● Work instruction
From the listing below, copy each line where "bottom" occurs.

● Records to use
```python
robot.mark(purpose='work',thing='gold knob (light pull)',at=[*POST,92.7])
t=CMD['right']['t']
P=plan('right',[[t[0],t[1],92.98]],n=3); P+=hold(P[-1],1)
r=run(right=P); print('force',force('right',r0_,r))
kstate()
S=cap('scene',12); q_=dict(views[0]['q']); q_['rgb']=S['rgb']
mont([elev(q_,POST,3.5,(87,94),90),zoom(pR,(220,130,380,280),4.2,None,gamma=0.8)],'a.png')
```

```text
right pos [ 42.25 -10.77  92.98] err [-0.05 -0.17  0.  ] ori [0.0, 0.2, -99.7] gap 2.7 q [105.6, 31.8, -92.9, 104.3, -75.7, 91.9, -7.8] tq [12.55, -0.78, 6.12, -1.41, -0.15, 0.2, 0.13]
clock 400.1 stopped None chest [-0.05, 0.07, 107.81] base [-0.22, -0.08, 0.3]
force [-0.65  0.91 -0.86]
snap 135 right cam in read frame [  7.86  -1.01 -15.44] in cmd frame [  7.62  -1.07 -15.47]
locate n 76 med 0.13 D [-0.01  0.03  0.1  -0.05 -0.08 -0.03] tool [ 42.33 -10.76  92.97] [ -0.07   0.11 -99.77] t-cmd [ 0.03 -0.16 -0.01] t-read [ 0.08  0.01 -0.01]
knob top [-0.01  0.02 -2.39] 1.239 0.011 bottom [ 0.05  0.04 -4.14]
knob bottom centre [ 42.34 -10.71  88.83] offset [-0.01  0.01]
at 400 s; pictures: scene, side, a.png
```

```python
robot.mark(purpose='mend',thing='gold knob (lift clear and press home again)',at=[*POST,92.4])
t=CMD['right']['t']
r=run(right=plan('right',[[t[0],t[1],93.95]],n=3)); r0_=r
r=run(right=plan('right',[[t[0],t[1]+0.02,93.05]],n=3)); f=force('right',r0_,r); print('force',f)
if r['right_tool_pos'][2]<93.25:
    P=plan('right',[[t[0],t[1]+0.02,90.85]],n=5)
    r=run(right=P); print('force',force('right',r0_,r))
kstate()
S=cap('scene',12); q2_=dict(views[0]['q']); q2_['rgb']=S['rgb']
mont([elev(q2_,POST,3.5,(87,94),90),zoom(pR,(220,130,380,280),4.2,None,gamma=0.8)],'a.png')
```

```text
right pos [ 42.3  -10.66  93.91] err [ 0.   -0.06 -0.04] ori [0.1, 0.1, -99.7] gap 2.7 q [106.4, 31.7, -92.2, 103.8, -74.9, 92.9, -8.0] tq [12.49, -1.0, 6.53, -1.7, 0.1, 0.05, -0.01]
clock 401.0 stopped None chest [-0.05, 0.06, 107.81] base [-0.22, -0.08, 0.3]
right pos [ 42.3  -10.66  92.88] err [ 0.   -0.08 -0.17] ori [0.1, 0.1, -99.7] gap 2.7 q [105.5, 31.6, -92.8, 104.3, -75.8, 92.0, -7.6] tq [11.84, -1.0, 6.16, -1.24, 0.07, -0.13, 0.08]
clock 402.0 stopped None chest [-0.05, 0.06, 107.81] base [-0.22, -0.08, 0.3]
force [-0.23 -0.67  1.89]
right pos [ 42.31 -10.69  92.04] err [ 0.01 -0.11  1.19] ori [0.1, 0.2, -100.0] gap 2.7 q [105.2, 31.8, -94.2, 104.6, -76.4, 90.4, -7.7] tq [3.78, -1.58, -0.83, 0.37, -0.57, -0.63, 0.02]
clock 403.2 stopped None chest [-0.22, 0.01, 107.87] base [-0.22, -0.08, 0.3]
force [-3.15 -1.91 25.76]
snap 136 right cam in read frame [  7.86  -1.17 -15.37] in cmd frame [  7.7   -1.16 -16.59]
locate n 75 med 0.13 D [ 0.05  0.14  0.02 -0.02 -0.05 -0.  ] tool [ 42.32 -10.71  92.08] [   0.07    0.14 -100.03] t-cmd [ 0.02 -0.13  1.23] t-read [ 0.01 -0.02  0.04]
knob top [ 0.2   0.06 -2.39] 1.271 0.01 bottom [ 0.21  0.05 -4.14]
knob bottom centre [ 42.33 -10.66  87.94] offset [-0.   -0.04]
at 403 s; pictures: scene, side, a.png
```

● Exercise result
knob top [-0.01  0.02 -2.39] 1.239 0.011 bottom [ 0.05  0.04 -4.14]
knob bottom centre [ 42.34 -10.71  88.83] offset [-0.01  0.01]
knob top [ 0.2   0.06 -2.39] 1.271 0.01 bottom [ 0.21  0.05 -4.14]
knob bottom centre [ 42.33 -10.66  87.94] offset [-0.   -0.04]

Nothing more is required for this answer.